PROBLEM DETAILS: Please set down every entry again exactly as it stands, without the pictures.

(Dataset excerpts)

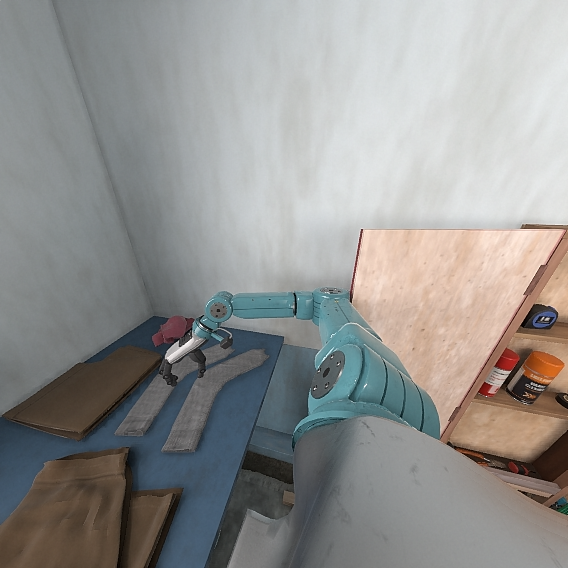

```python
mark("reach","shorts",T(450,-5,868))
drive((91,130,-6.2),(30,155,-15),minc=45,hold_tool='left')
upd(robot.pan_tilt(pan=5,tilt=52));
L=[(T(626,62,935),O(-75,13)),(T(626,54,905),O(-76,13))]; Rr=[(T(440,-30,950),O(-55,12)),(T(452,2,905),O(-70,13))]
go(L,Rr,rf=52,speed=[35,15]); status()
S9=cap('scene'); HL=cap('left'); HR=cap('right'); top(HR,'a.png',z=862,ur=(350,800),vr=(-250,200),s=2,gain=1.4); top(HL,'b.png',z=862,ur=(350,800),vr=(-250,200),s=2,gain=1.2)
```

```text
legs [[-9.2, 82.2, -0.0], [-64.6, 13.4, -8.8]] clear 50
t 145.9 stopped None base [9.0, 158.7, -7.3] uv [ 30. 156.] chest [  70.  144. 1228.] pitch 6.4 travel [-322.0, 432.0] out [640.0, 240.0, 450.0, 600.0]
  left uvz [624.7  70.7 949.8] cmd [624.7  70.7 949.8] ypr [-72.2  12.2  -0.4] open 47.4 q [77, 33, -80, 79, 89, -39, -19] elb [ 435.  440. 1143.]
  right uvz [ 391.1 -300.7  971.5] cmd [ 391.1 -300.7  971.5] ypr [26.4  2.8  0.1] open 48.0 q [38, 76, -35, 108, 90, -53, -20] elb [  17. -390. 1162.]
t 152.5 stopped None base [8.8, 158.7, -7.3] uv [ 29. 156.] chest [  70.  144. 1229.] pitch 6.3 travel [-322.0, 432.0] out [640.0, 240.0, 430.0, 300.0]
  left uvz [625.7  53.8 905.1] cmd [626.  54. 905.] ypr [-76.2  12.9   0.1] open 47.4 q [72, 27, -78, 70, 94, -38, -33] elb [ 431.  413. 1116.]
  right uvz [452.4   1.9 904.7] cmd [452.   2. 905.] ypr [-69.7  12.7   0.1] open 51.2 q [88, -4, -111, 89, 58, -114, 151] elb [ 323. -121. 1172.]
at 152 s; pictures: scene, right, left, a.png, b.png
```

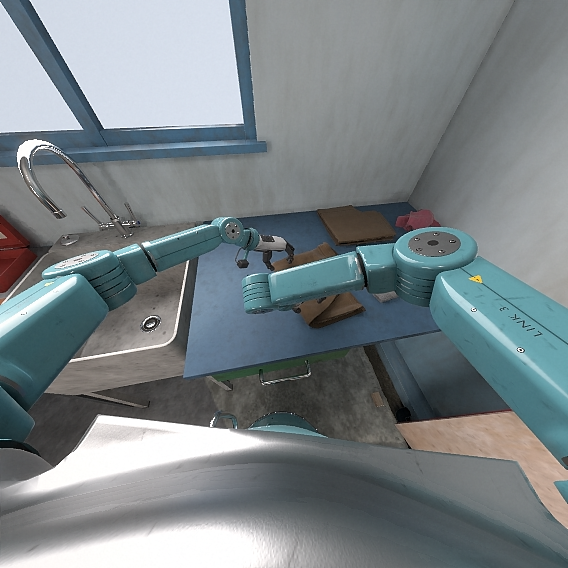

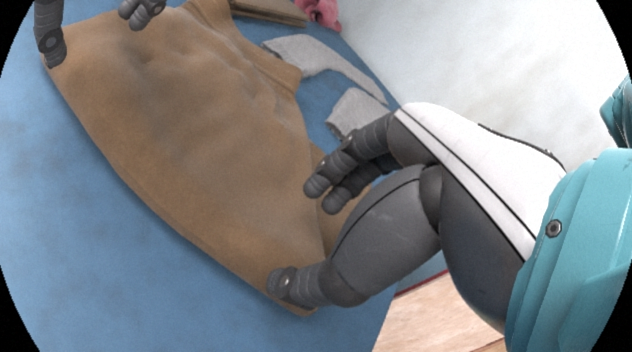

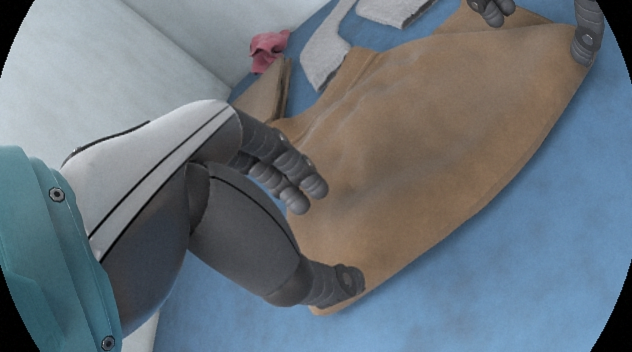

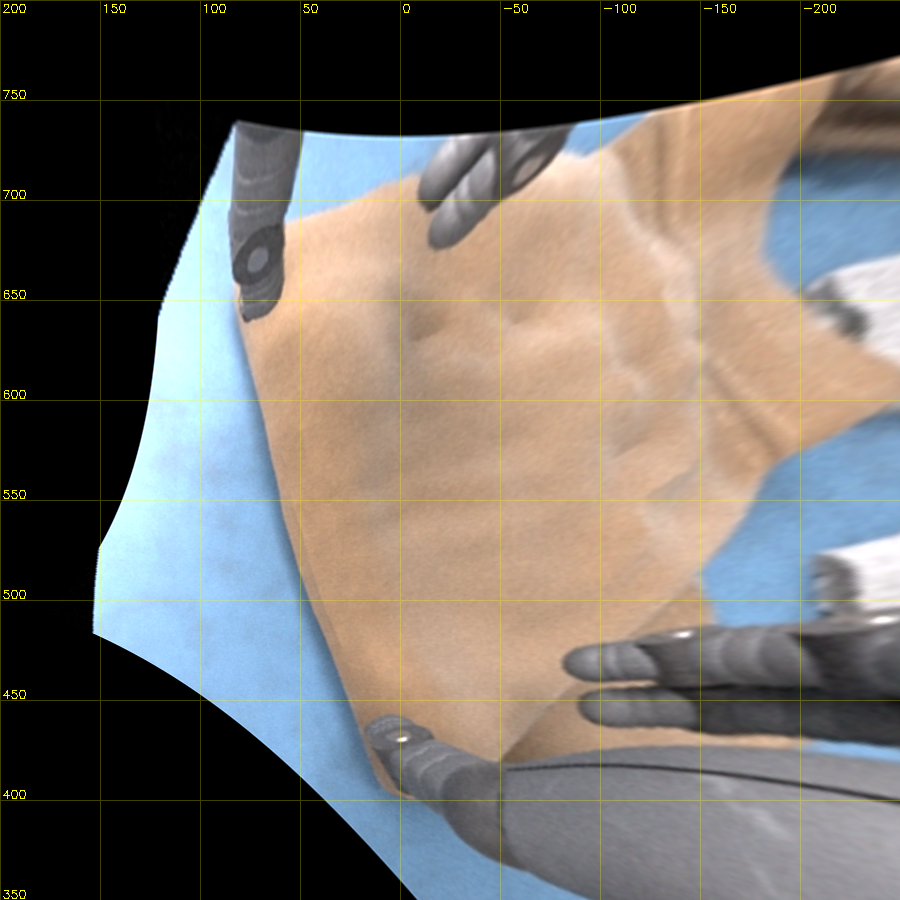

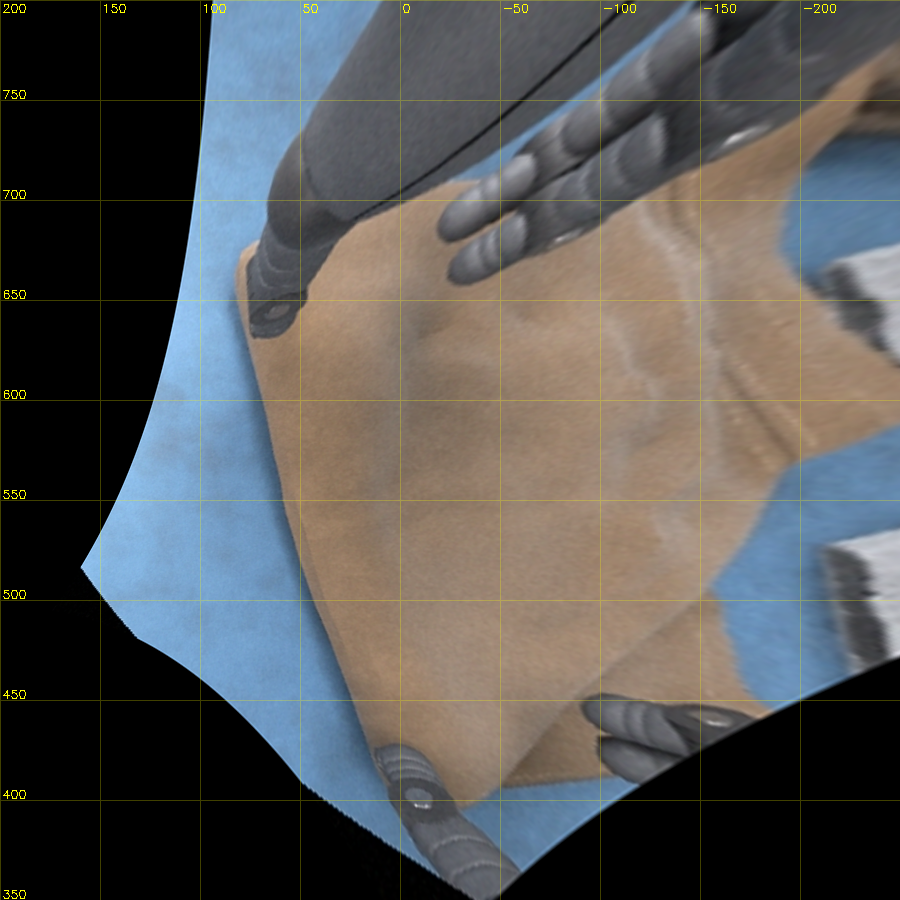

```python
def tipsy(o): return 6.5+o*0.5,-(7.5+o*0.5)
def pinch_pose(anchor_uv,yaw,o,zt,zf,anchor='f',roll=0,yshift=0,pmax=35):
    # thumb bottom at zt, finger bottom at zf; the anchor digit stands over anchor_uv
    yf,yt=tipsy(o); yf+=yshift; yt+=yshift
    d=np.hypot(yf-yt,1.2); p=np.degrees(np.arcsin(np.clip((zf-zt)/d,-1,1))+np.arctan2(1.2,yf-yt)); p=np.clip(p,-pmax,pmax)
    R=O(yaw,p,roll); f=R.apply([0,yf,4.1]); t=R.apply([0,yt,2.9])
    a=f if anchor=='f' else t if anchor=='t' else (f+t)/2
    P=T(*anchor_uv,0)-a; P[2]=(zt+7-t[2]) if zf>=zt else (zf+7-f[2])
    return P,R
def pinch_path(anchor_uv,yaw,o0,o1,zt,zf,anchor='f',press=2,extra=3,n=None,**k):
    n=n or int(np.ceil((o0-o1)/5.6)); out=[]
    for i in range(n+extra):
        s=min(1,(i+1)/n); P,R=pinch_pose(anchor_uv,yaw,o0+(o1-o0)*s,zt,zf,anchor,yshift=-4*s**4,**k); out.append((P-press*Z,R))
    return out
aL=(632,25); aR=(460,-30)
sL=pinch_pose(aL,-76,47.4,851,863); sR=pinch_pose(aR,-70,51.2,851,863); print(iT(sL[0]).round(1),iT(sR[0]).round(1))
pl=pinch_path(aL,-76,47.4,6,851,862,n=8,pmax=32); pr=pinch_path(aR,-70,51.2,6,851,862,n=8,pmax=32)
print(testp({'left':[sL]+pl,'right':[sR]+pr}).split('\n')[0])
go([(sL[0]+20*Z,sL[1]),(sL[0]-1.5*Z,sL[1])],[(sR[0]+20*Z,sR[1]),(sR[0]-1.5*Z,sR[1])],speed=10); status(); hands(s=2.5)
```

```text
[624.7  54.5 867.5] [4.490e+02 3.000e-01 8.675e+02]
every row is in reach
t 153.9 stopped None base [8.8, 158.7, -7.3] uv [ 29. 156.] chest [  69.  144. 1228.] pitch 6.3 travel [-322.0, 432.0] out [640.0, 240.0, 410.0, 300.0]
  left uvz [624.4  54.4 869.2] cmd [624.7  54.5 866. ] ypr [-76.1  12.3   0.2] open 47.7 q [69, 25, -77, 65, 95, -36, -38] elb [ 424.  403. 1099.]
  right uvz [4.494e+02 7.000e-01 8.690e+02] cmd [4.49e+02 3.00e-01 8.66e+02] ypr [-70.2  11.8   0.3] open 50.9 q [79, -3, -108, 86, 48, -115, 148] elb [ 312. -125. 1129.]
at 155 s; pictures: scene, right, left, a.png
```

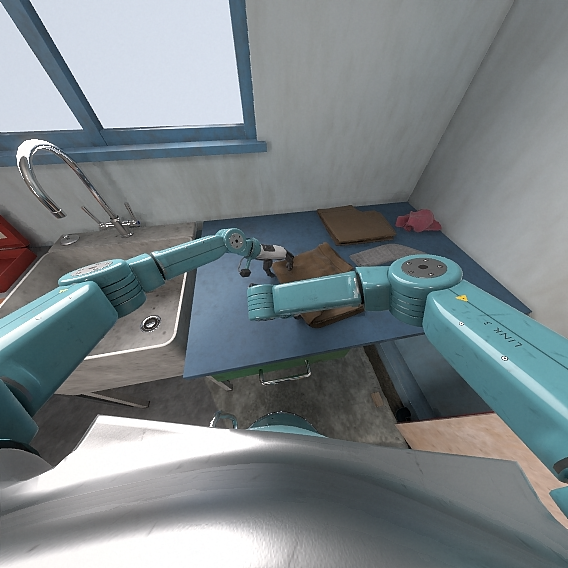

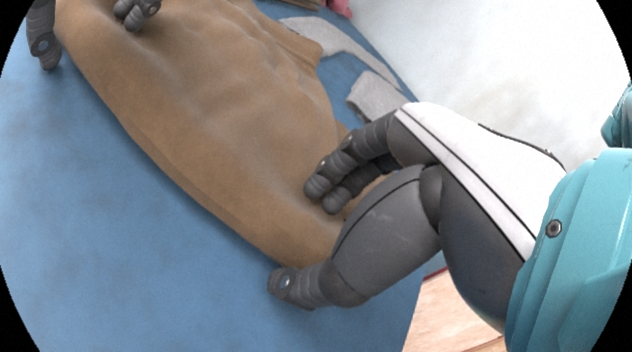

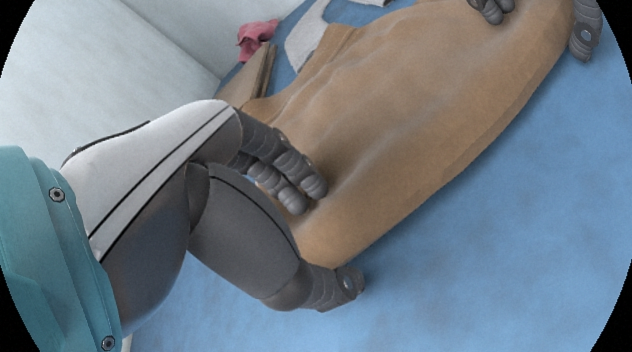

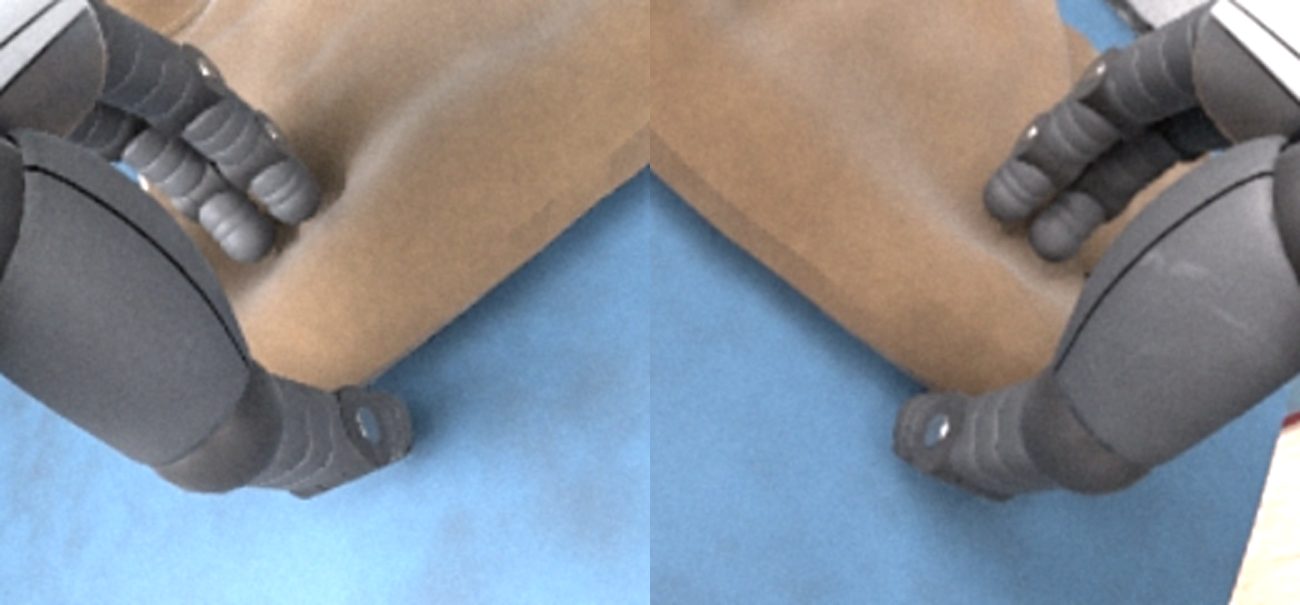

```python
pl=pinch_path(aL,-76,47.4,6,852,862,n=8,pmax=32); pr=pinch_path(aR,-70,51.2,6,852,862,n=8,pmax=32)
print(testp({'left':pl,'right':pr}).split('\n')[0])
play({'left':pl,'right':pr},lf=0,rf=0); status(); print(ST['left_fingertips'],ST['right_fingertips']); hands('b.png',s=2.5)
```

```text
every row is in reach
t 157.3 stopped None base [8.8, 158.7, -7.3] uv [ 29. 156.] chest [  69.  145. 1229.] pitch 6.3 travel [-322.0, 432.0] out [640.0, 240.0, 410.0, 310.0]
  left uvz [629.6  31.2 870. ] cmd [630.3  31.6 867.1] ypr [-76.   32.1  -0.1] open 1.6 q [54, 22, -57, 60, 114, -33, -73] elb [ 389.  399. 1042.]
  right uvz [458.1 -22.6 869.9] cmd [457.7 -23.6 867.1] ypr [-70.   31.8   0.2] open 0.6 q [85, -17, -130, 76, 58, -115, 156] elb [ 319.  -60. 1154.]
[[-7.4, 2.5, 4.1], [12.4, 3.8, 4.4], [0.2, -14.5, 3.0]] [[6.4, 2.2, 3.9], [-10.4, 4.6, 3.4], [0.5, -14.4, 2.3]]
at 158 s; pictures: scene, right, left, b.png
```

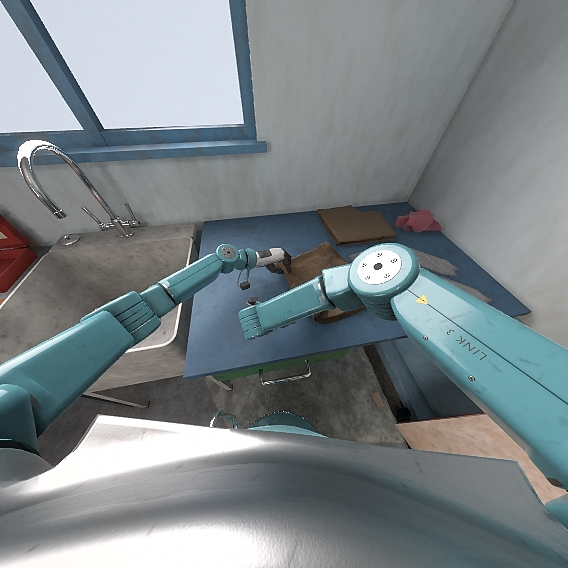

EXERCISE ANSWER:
```python
mark("reach","shorts",T(450,-5,868))
drive((91,130,-6.2),(30,155,-15),minc=45,hold_tool='left')
upd(robot.pan_tilt(pan=5,tilt=52));
L=[(T(626,62,935),O(-75,13)),(T(626,54,905),O(-76,13))]; Rr=[(T(440,-30,950),O(-55,12)),(T(452,2,905),O(-70,13))]
go(L,Rr,rf=52,speed=[35,15]); status()
S9=cap('scene'); HL=cap('left'); HR=cap('right'); top(HR,'a.png',z=862,ur=(350,800),vr=(-250,200),s=2,gain=1.4); top(HL,'b.png',z=862,ur=(350,800),vr=(-250,200),s=2,gain=1.2)
```

```text
legs [[-9.2, 82.2, -0.0], [-64.6, 13.4, -8.8]] clear 50
t 145.9 stopped None base [9.0, 158.7, -7.3] uv [ 30. 156.] chest [  70.  144. 1228.] pitch 6.4 travel [-322.0, 432.0] out [640.0, 240.0, 450.0, 600.0]
  left uvz [624.7  70.7 949.8] cmd [624.7  70.7 949.8] ypr [-72.2  12.2  -0.4] open 47.4 q [77, 33, -80, 79, 89, -39, -19] elb [ 435.  440. 1143.]
  right uvz [ 391.1 -300.7  971.5] cmd [ 391.1 -300.7  971.5] ypr [26.4  2.8  0.1] open 48.0 q [38, 76, -35, 108, 90, -53, -20] elb [  17. -390. 1162.]
t 152.5 stopped None base [8.8, 158.7, -7.3] uv [ 29. 156.] chest [  70.  144. 1229.] pitch 6.3 travel [-322.0, 432.0] out [640.0, 240.0, 430.0, 300.0]
  left uvz [625.7  53.8 905.1] cmd [626.  54. 905.] ypr [-76.2  12.9   0.1] open 47.4 q [72, 27, -78, 70, 94, -38, -33] elb [ 431.  413. 1116.]
  right uvz [452.4   1.9 904.7] cmd [452.   2. 905.] ypr [-69.7  12.7   0.1] open 51.2 q [88, -4, -111, 89, 58, -114, 151] elb [ 323. -121. 1172.]
at 152 s; pictures: scene, right, left, a.png, b.png
```






```python
def tipsy(o): return 6.5+o*0.5,-(7.5+o*0.5)
def pinch_pose(anchor_uv,yaw,o,zt,zf,anchor='f',roll=0,yshift=0,pmax=35):
    # thumb bottom at zt, finger bottom at zf; the anchor digit stands over anchor_uv
    yf,yt=tipsy(o); yf+=yshift; yt+=yshift
    d=np.hypot(yf-yt,1.2); p=np.degrees(np.arcsin(np.clip((zf-zt)/d,-1,1))+np.arctan2(1.2,yf-yt)); p=np.clip(p,-pmax,pmax)
    R=O(yaw,p,roll); f=R.apply([0,yf,4.1]); t=R.apply([0,yt,2.9])
    a=f if anchor=='f' else t if anchor=='t' else (f+t)/2
    P=T(*anchor_uv,0)-a; P[2]=(zt+7-t[2]) if zf>=zt else (zf+7-f[2])
    return P,R
def pinch_path(anchor_uv,yaw,o0,o1,zt,zf,anchor='f',press=2,extra=3,n=None,**k):
    n=n or int(np.ceil((o0-o1)/5.6)); out=[]
    for i in range(n+extra):
        s=min(1,(i+1)/n); P,R=pinch_pose(anchor_uv,yaw,o0+(o1-o0)*s,zt,zf,anchor,yshift=-4*s**4,**k); out.append((P-press*Z,R))
    return out
aL=(632,25); aR=(460,-30)
sL=pinch_pose(aL,-76,47.4,851,863); sR=pinch_pose(aR,-70,51.2,851,863); print(iT(sL[0]).round(1),iT(sR[0]).round(1))
pl=pinch_path(aL,-76,47.4,6,851,862,n=8,pmax=32); pr=pinch_path(aR,-70,51.2,6,851,862,n=8,pmax=32)
print(testp({'left':[sL]+pl,'right':[sR]+pr}).split('\n')[0])
go([(sL[0]+20*Z,sL[1]),(sL[0]-1.5*Z,sL[1])],[(sR[0]+20*Z,sR[1]),(sR[0]-1.5*Z,sR[1])],speed=10); status(); hands(s=2.5)
```

```text
[624.7  54.5 867.5] [4.490e+02 3.000e-01 8.675e+02]
every row is in reach
t 153.9 stopped None base [8.8, 158.7, -7.3] uv [ 29. 156.] chest [  69.  144. 1228.] pitch 6.3 travel [-322.0, 432.0] out [640.0, 240.0, 410.0, 300.0]
  left uvz [624.4  54.4 869.2] cmd [624.7  54.5 866. ] ypr [-76.1  12.3   0.2] open 47.7 q [69, 25, -77, 65, 95, -36, -38] elb [ 424.  403. 1099.]
  right uvz [4.494e+02 7.000e-01 8.690e+02] cmd [4.49e+02 3.00e-01 8.66e+02] ypr [-70.2  11.8   0.3] open 50.9 q [79, -3, -108, 86, 48, -115, 148] elb [ 312. -125. 1129.]
at 155 s; pictures: scene, right, left, a.png
```





```python
pl=pinch_path(aL,-76,47.4,6,852,862,n=8,pmax=32); pr=pinch_path(aR,-70,51.2,6,852,862,n=8,pmax=32)
print(testp({'left':pl,'right':pr}).split('\n')[0])
play({'left':pl,'right':pr},lf=0,rf=0); status(); print(ST['left_fingertips'],ST['right_fingertips']); hands('b.png',s=2.5)
```

```text
every row is in reach
t 157.3 stopped None base [8.8, 158.7, -7.3] uv [ 29. 156.] chest [  69.  145. 1229.] pitch 6.3 travel [-322.0, 432.0] out [640.0, 240.0, 410.0, 310.0]
  left uvz [629.6  31.2 870. ] cmd [630.3  31.6 867.1] ypr [-76.   32.1  -0.1] open 1.6 q [54, 22, -57, 60, 114, -33, -73] elb [ 389.  399. 1042.]
  right uvz [458.1 -22.6 869.9] cmd [457.7 -23.6 867.1] ypr [-70.   31.8   0.2] open 0.6 q [85, -17, -130, 76, 58, -115, 156] elb [ 319.  -60. 1154.]
[[-7.4, 2.5, 4.1], [12.4, 3.8, 4.4], [0.2, -14.5, 3.0]] [[6.4, 2.2, 3.9], [-10.4, 4.6, 3.4], [0.5, -14.4, 2.3]]
at 158 s; pictures: scene, right, left, b.png
```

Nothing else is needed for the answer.